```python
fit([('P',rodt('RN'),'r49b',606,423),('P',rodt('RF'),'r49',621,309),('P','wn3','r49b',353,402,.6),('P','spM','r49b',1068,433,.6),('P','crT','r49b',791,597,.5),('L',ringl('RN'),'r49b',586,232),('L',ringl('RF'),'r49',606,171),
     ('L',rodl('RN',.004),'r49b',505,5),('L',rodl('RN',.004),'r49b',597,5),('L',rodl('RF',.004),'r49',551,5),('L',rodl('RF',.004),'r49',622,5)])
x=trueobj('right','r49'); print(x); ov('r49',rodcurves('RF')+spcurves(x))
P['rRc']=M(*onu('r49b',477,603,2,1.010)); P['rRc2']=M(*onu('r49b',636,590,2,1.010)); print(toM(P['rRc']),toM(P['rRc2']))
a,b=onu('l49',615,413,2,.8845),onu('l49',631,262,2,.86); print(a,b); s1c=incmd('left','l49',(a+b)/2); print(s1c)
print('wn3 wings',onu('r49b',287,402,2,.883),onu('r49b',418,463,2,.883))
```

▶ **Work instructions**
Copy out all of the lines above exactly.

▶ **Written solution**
```python
fit([('P',rodt('RN'),'r49b',606,423),('P',rodt('RF'),'r49',621,309),('P','wn3','r49b',353,402,.6),('P','spM','r49b',1068,433,.6),('P','crT','r49b',791,597,.5),('L',ringl('RN'),'r49b',586,232),('L',ringl('RF'),'r49',606,171),
     ('L',rodl('RN',.004),'r49b',505,5),('L',rodl('RN',.004),'r49b',597,5),('L',rodl('RF',.004),'r49',551,5),('L',rodl('RF',.004),'r49',622,5)])
x=trueobj('right','r49'); print(x); ov('r49',rodcurves('RF')+spcurves(x))
P['rRc']=M(*onu('r49b',477,603,2,1.010)); P['rRc2']=M(*onu('r49b',636,590,2,1.010)); print(toM(P['rRc']),toM(P['rRc2']))
a,b=onu('l49',615,413,2,.8845),onu('l49',631,262,2,.86); print(a,b); s1c=incmd('left','l49',(a+b)/2); print(s1c)
print('wn3 wings',onu('r49b',287,402,2,.883),onu('r49b',418,463,2,.883))
```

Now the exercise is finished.